Although the flu season has gotten off to a rather slow start, Cramer says there is still time to benefit by picking up QDEL, which has 70% market share of flu tests, before it reports on February 21. QDEL develops tests not only for flu, but also owns 40%-50% of the market for pregnancy and strep tests. Cramer said, "Diagnostics is one of the best long-term stories out there," and QDEL is a twice-blessed speculative stock which has a clear balance sheet, a buyback program, trades at just 27 times earnings but has a 25% growth rate.
Stanley Associates (SXE)
While SXE was a stock that initially stumped Cramer, he managed to get revenge by putting SXE in the penalty box, since it committed the crime of missing its own estimates by $10 million and declining by 11%. In addition, SXE with an 18.6 multiple which is quite pricey for a company doing so poorly. While SXE might have a decent long-term story, Cramer would stay away from Stanley for now.

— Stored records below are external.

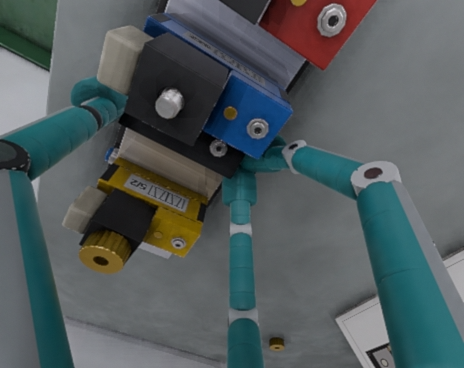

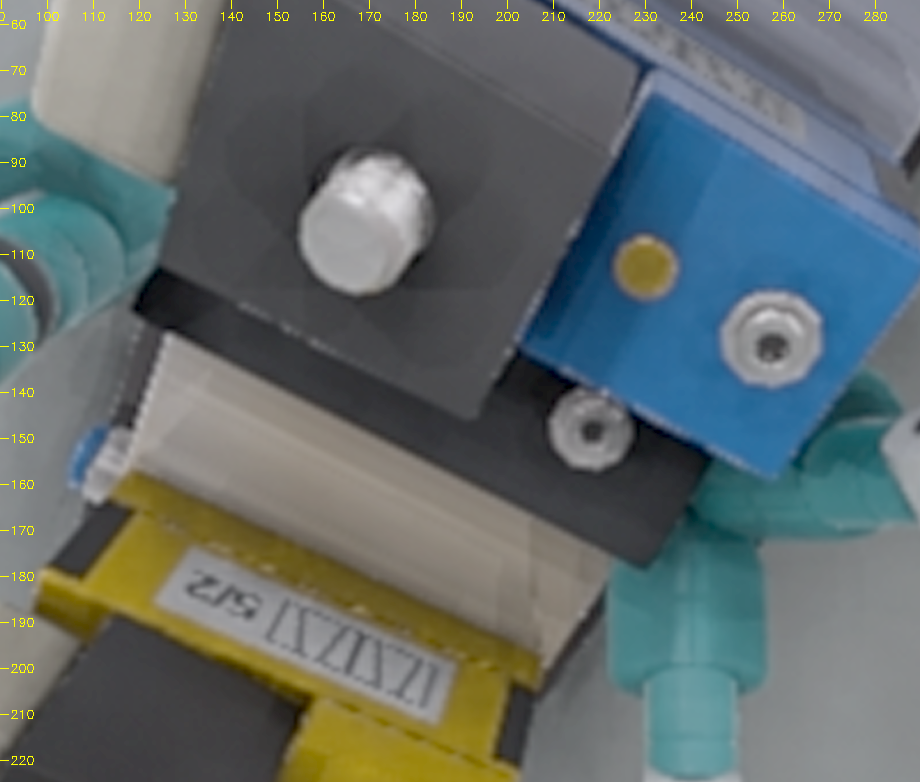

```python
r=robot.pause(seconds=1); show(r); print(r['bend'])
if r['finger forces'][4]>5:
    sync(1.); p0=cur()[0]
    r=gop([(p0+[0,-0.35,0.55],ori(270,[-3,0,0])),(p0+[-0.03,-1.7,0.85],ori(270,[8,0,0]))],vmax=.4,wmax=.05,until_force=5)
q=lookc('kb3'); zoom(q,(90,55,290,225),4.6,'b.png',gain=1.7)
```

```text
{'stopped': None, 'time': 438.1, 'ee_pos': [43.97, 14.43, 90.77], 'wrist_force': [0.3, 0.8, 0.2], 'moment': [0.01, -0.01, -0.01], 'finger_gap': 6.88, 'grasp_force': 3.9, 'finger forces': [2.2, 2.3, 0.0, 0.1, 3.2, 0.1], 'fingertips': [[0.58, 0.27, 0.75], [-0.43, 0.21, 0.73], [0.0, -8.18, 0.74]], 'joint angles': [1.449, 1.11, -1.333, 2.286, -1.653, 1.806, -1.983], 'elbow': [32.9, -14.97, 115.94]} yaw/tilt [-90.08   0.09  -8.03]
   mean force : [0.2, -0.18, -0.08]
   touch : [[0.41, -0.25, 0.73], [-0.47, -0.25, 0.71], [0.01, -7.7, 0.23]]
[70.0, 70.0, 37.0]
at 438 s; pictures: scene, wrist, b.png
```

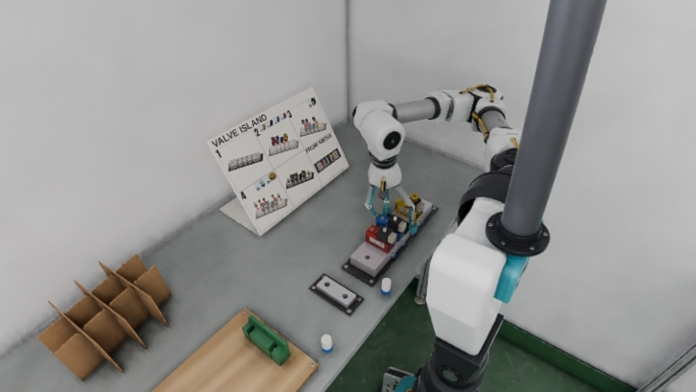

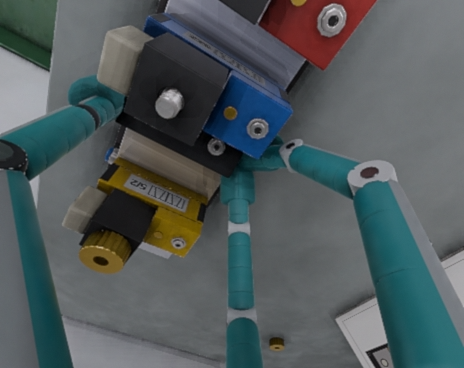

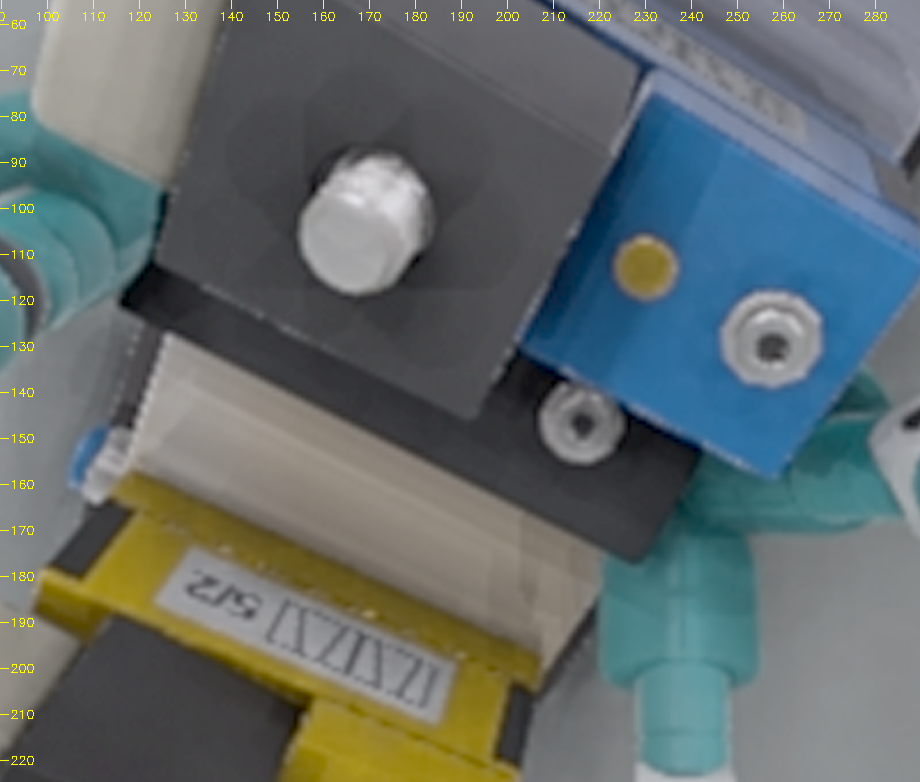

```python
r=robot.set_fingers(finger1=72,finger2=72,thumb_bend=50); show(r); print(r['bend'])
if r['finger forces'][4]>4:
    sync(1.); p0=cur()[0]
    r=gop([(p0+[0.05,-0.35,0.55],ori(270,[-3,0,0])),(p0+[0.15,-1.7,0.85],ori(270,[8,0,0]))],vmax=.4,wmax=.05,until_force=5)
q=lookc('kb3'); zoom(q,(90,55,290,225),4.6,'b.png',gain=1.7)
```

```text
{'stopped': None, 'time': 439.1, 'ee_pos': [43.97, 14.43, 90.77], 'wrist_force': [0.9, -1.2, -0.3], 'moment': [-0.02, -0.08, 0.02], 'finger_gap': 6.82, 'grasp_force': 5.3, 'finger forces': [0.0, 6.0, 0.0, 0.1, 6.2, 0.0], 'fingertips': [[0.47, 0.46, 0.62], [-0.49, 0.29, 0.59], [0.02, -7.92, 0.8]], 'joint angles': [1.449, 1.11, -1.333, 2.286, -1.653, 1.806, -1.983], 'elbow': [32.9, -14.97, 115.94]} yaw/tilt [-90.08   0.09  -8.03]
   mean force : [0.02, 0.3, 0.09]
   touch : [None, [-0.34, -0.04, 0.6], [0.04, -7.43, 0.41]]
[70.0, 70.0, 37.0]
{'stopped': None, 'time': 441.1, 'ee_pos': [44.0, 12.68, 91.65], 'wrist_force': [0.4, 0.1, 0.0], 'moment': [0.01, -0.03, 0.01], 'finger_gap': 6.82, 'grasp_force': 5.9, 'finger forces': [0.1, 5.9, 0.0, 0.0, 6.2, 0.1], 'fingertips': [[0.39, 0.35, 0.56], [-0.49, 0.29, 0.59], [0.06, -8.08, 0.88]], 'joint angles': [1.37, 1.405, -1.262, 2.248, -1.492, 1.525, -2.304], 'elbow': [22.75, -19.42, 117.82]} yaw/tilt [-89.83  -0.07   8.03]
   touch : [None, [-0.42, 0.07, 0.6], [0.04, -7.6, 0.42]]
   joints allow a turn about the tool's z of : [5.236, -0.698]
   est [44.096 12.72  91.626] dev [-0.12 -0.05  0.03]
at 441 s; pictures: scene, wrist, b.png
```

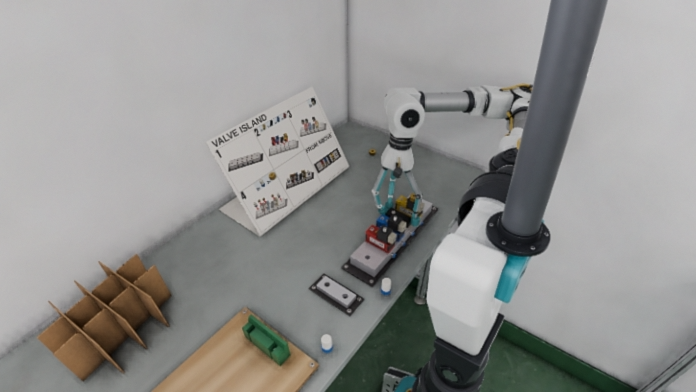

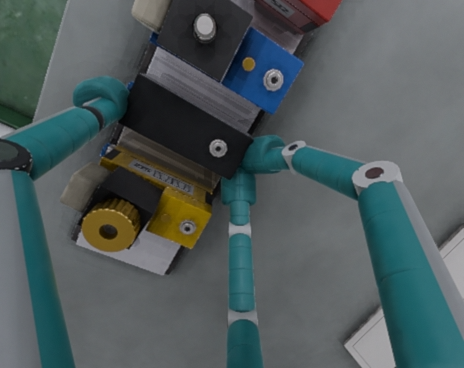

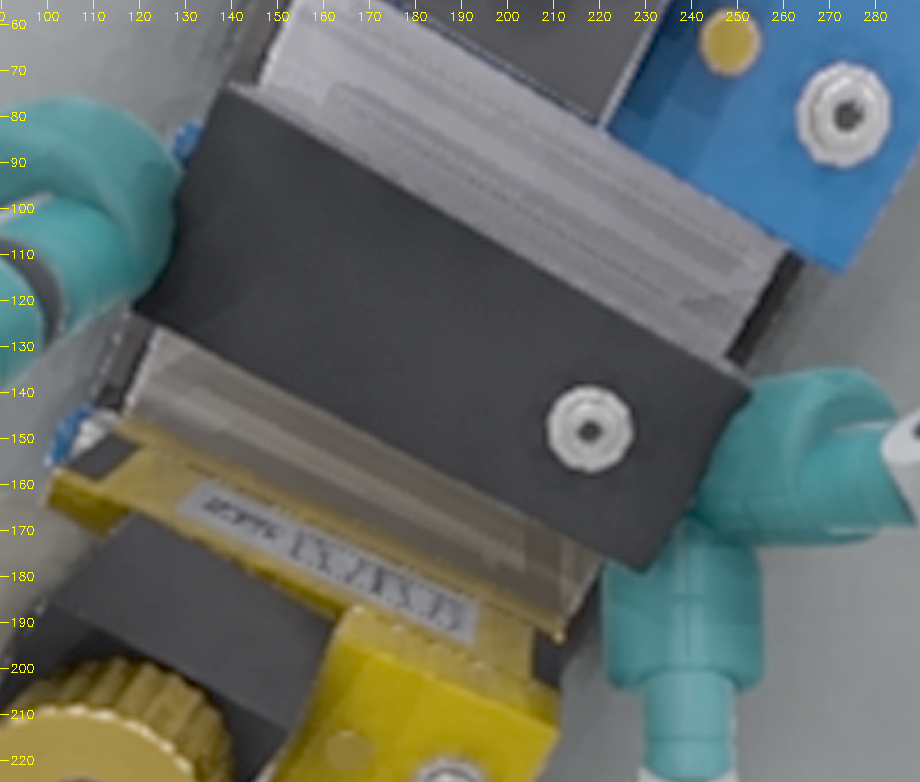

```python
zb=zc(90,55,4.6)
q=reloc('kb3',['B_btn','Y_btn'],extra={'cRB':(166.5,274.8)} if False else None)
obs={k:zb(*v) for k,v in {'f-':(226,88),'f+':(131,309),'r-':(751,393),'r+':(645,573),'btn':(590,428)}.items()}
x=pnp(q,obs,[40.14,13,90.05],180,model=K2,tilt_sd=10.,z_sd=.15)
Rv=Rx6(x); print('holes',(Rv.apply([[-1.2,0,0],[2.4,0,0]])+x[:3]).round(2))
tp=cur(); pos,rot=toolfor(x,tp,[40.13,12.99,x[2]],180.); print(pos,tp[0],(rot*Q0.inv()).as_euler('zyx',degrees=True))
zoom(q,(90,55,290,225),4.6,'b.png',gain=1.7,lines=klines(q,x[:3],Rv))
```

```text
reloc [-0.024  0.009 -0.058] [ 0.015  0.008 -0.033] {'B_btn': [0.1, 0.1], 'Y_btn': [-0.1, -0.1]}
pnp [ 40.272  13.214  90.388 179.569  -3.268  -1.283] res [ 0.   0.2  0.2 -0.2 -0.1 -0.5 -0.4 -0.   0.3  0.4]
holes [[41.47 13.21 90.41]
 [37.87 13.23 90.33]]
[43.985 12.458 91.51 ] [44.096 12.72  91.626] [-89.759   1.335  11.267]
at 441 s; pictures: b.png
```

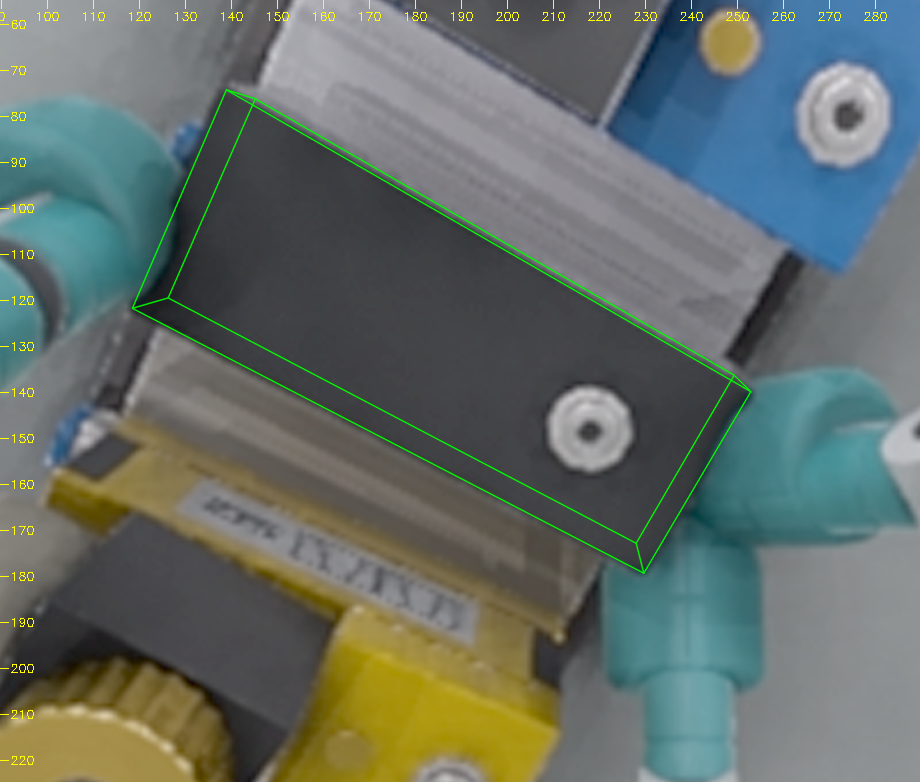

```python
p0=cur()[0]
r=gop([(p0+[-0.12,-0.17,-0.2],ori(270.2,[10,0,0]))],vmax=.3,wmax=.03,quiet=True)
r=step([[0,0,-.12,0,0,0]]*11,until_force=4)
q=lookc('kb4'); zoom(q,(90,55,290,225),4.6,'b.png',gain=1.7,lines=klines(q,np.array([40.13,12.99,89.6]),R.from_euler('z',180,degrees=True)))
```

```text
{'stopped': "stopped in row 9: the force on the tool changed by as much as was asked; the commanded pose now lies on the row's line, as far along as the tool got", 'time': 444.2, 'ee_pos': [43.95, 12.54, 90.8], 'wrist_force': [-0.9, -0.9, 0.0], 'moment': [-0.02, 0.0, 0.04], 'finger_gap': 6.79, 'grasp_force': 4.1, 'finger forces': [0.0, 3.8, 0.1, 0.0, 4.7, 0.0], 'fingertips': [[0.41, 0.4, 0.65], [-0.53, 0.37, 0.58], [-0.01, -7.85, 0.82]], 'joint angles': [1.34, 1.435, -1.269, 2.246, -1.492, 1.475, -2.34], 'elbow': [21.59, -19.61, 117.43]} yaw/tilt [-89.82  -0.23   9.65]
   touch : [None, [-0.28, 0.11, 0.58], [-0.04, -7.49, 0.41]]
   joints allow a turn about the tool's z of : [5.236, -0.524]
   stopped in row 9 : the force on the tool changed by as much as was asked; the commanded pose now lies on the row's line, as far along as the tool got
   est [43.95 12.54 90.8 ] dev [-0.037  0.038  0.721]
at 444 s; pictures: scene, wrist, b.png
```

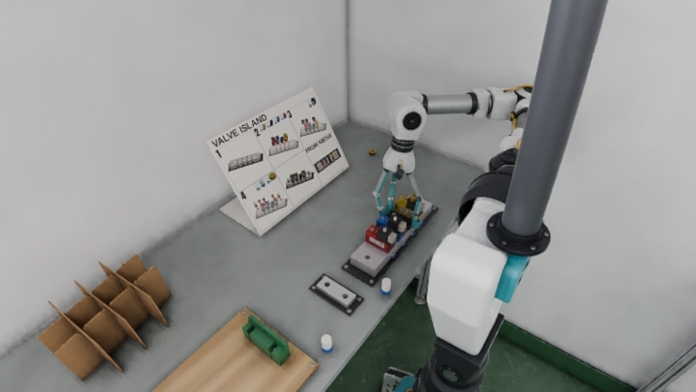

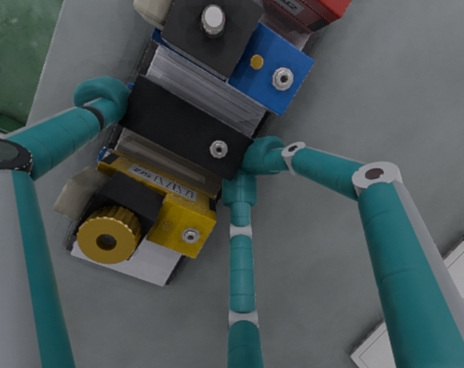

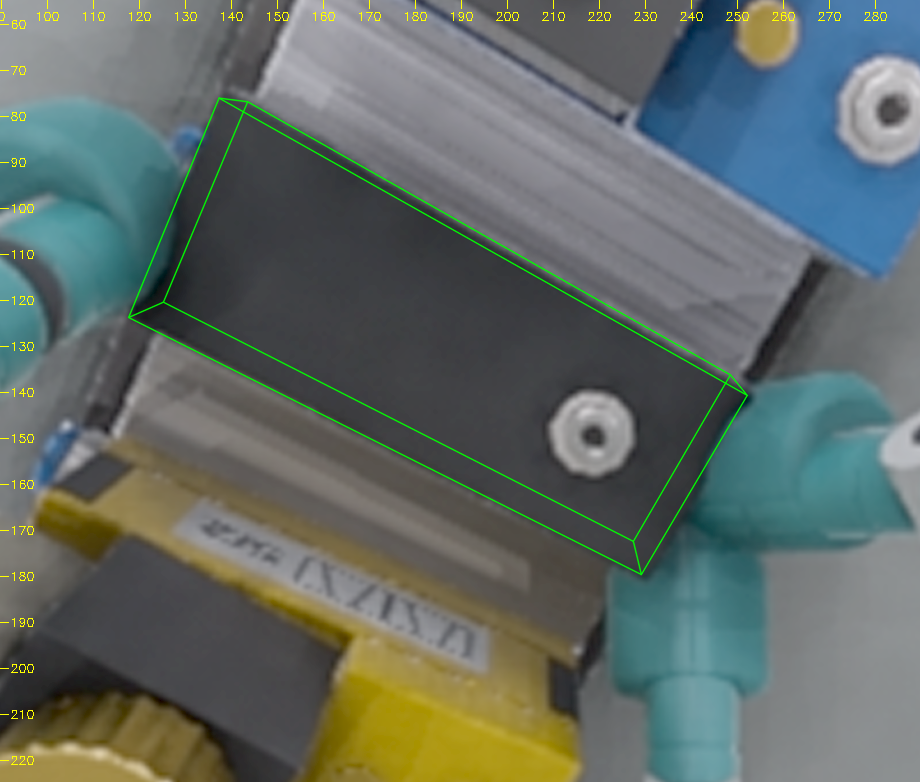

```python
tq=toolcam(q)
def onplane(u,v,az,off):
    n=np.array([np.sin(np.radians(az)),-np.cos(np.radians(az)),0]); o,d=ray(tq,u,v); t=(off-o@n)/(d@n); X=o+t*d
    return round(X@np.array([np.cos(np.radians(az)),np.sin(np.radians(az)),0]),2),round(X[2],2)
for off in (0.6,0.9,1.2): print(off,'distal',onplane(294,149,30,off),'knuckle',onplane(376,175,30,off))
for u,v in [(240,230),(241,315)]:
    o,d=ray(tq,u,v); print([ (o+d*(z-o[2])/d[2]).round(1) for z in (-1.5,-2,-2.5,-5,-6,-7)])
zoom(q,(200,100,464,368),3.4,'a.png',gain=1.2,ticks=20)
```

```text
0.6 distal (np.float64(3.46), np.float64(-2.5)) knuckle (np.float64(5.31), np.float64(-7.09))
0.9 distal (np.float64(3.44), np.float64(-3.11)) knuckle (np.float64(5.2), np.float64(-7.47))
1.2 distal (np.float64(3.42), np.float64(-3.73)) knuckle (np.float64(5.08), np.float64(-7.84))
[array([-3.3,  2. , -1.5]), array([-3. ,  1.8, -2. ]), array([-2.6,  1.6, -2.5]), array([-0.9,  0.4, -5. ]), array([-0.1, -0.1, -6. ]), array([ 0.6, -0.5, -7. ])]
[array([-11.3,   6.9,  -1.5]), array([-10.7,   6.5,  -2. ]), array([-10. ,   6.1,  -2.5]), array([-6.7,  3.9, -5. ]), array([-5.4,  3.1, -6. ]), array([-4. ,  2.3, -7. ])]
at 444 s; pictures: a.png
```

CEO Interview: T.J Rodgers: Cypress Semiconductor (CY)
On news Best Buy is cutting its profit forecast, Cramer wondered if CY, which produces chips for consumer electronics, is feeling the pain. Rodgers said the recent decline in CY's stock price wad caused by the performance its subsidiary Sunpower as the solar sector is slowing. For every $4 Sunpower moves, CY moves $1 in the same direction. Once the consumer is ready to spend again, things will look better for solar, consumer electronics and CY, Rodgers said.